- Author(s): Steve McGarry
- Website: www.gocomics.com/biographic
- Current status/schedule: Current weekly strip
- Launch date: 2005; 20 years ago
- Syndicate(s): Universal Press Syndicate/Universal Uclick/Andrews McMeel Syndication (2005–present)
- Genre(s): Biography, Celebrities
- Preceded by: Biography (1986–1991) Pop Culture (1993–1996)

= Biographic (comics) =

Weekly comic strip by Steve McGarry

Biographic is a weekly comics feature by award-winning cartoonist and illustrator Steve McGarry. The teen-oriented Sunday strip provides readers with succinct illustrated biographies of contemporary celebrities such as Avril Lavigne, Tony Hawk, Orlando Bloom, and Bob Dylan. Biographic was launched in 2005 and is syndicated by Andrews McMeel Syndication. It appears in such publications as the New York Daily News, the Boston Herald, the Toronto Sun, Hong Kong's Daily Young Post, India's Mail Today, Tokyo's Sunday Mainichi, the Bangkok Post Student Weekly, and South Africa's People Magazine.

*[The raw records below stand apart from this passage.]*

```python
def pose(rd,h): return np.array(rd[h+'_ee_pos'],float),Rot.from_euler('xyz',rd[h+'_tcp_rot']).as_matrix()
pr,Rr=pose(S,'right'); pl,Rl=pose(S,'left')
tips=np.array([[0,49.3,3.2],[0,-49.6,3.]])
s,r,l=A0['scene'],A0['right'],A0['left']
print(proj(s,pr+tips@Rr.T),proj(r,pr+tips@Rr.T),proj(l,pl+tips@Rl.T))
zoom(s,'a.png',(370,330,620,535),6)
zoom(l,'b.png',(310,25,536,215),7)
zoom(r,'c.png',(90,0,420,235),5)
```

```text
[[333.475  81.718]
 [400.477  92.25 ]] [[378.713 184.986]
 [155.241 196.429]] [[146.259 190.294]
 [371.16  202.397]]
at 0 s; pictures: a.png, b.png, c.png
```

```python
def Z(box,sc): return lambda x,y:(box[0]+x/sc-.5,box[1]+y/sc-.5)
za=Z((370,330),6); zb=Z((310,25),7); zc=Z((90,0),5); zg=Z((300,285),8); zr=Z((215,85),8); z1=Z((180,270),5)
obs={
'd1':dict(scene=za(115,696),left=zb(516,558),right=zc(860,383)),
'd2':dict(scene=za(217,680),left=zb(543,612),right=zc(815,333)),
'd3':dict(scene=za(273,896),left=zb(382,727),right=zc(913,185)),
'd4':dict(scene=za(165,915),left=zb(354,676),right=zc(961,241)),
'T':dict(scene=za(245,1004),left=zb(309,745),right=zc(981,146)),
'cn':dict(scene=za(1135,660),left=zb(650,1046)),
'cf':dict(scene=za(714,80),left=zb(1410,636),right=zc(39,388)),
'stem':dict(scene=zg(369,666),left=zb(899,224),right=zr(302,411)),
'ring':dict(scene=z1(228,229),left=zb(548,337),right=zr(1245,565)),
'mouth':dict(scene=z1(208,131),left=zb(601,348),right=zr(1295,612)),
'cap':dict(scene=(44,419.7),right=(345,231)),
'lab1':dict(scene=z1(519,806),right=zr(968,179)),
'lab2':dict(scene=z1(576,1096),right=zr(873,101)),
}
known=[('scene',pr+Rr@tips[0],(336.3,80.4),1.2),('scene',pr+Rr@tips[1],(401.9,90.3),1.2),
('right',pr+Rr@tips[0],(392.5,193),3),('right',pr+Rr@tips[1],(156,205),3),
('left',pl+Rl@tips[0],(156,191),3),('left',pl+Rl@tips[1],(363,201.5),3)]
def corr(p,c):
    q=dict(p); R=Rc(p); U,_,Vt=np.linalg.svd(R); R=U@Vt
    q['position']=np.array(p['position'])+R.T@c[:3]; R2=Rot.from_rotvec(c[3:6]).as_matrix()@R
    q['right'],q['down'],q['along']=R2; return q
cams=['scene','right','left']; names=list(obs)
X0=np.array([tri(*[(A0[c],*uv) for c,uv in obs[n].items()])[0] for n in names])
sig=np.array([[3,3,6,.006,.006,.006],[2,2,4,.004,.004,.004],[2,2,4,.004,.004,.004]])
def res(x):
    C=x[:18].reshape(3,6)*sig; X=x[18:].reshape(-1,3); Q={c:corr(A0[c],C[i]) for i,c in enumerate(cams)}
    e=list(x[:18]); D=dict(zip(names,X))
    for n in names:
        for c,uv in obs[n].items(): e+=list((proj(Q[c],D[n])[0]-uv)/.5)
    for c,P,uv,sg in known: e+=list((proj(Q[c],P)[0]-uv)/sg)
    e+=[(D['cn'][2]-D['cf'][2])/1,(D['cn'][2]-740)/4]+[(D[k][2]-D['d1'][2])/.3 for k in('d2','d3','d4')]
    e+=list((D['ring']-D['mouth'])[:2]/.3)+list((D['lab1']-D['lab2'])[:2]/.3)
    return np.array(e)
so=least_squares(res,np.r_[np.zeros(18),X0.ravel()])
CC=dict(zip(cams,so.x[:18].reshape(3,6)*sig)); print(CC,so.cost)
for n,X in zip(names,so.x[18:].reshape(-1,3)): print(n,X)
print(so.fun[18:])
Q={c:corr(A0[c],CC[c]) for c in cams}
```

Each strip is a collage-like assembly of informative text and multiple illustrations of the subject at various stages of their career. McGarry's distinctive, stippled realistic style captures the celebrity's likeness.

McGarry has worked on similar strips since 1989. The first one was a United Feature Syndicate strip called Biography, which McGarry took over from John Roman as creator on May 14, 1989. (Biography had debuted with United Feature on June 1, 1986.) Biography lasted until 1991. Then, from 1993 to 1996, McGarry did another similar strip, called Pop Culture, which ran in the British newspaper Today. Finally, in 2005, Universal Press Syndicate launched Biographic.